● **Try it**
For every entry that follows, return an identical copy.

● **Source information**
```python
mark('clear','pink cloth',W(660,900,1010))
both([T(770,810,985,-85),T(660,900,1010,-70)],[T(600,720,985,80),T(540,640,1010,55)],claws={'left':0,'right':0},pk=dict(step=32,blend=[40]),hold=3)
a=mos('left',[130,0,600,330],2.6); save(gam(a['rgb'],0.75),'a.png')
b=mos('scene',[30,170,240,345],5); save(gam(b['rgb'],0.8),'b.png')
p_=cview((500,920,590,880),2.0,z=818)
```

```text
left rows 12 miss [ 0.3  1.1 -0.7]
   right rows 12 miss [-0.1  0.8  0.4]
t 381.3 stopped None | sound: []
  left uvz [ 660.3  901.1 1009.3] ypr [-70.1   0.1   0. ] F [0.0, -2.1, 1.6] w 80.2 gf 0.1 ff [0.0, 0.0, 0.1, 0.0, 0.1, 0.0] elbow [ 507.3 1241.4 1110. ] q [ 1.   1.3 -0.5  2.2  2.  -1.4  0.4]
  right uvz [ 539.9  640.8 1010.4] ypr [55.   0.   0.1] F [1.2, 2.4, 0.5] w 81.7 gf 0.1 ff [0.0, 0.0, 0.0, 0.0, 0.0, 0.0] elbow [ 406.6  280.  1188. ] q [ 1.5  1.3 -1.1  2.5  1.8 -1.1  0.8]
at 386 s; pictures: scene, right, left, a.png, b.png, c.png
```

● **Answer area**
```python
mark('clear','pink cloth',W(660,900,1010))
both([T(770,810,985,-85),T(660,900,1010,-70)],[T(600,720,985,80),T(540,640,1010,55)],claws={'left':0,'right':0},pk=dict(step=32,blend=[40]),hold=3)
a=mos('left',[130,0,600,330],2.6); save(gam(a['rgb'],0.75),'a.png')
b=mos('scene',[30,170,240,345],5); save(gam(b['rgb'],0.8),'b.png')
p_=cview((500,920,590,880),2.0,z=818)
```

```text
left rows 12 miss [ 0.3  1.1 -0.7]
   right rows 12 miss [-0.1  0.8  0.4]
t 381.3 stopped None | sound: []
  left uvz [ 660.3  901.1 1009.3] ypr [-70.1   0.1   0. ] F [0.0, -2.1, 1.6] w 80.2 gf 0.1 ff [0.0, 0.0, 0.1, 0.0, 0.1, 0.0] elbow [ 507.3 1241.4 1110. ] q [ 1.   1.3 -0.5  2.2  2.  -1.4  0.4]
  right uvz [ 539.9  640.8 1010.4] ypr [55.   0.   0.1] F [1.2, 2.4, 0.5] w 81.7 gf 0.1 ff [0.0, 0.0, 0.0, 0.0, 0.0, 0.0] elbow [ 406.6  280.  1188. ] q [ 1.5  1.3 -1.1  2.5  1.8 -1.1  0.8]
at 386 s; pictures: scene, right, left, a.png, b.png, c.png
```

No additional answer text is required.